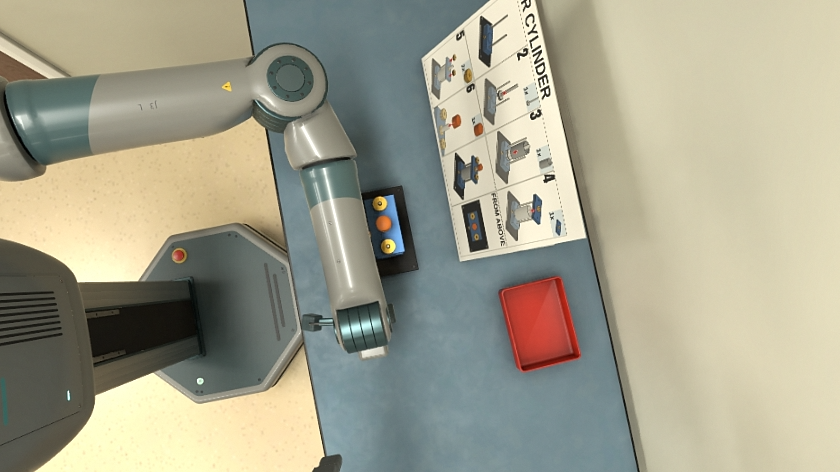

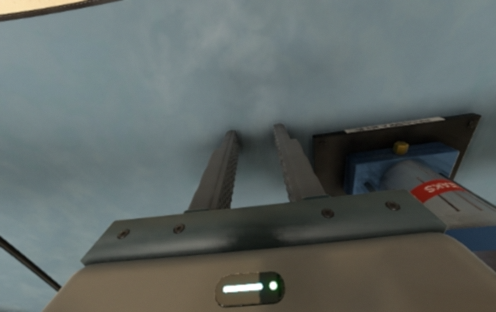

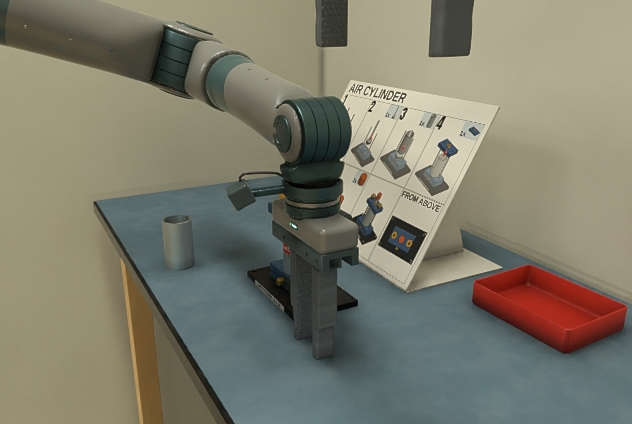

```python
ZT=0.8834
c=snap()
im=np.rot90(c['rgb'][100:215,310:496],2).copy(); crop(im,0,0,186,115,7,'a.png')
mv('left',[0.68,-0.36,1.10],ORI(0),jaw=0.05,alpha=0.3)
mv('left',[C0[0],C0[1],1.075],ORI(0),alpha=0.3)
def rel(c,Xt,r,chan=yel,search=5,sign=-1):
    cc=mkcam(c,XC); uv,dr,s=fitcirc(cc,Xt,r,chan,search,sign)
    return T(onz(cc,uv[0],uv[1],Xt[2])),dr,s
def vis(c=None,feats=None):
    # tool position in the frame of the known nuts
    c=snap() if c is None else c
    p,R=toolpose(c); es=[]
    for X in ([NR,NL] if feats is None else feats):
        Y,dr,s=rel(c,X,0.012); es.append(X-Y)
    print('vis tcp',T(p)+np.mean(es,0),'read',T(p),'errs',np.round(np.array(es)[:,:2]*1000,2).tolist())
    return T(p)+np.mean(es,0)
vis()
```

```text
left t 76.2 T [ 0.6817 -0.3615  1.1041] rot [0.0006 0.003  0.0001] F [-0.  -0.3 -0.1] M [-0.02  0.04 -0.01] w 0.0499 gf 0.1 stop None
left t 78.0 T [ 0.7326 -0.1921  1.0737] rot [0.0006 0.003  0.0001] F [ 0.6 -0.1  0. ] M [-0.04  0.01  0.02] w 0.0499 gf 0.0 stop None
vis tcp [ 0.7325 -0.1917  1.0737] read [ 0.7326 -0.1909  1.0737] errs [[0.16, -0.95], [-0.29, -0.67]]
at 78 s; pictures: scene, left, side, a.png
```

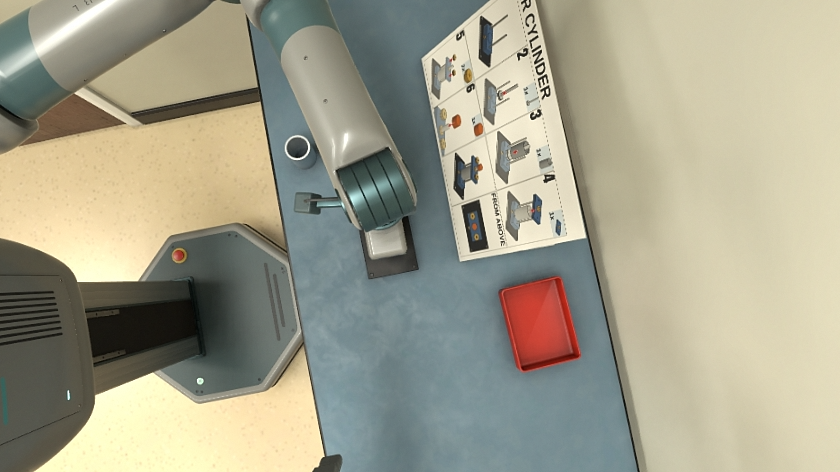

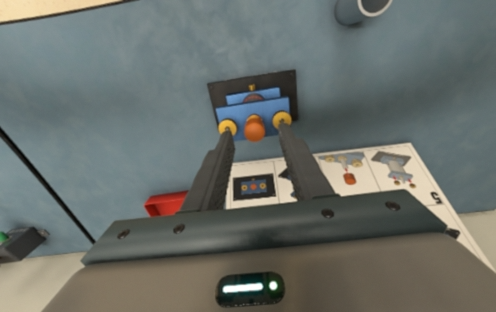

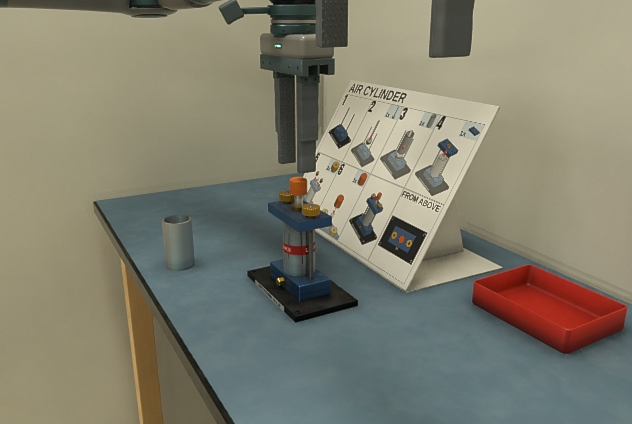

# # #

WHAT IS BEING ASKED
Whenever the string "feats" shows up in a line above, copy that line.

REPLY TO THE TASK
def vis(c=None,feats=None):
    for X in ([NR,NL] if feats is None else feats):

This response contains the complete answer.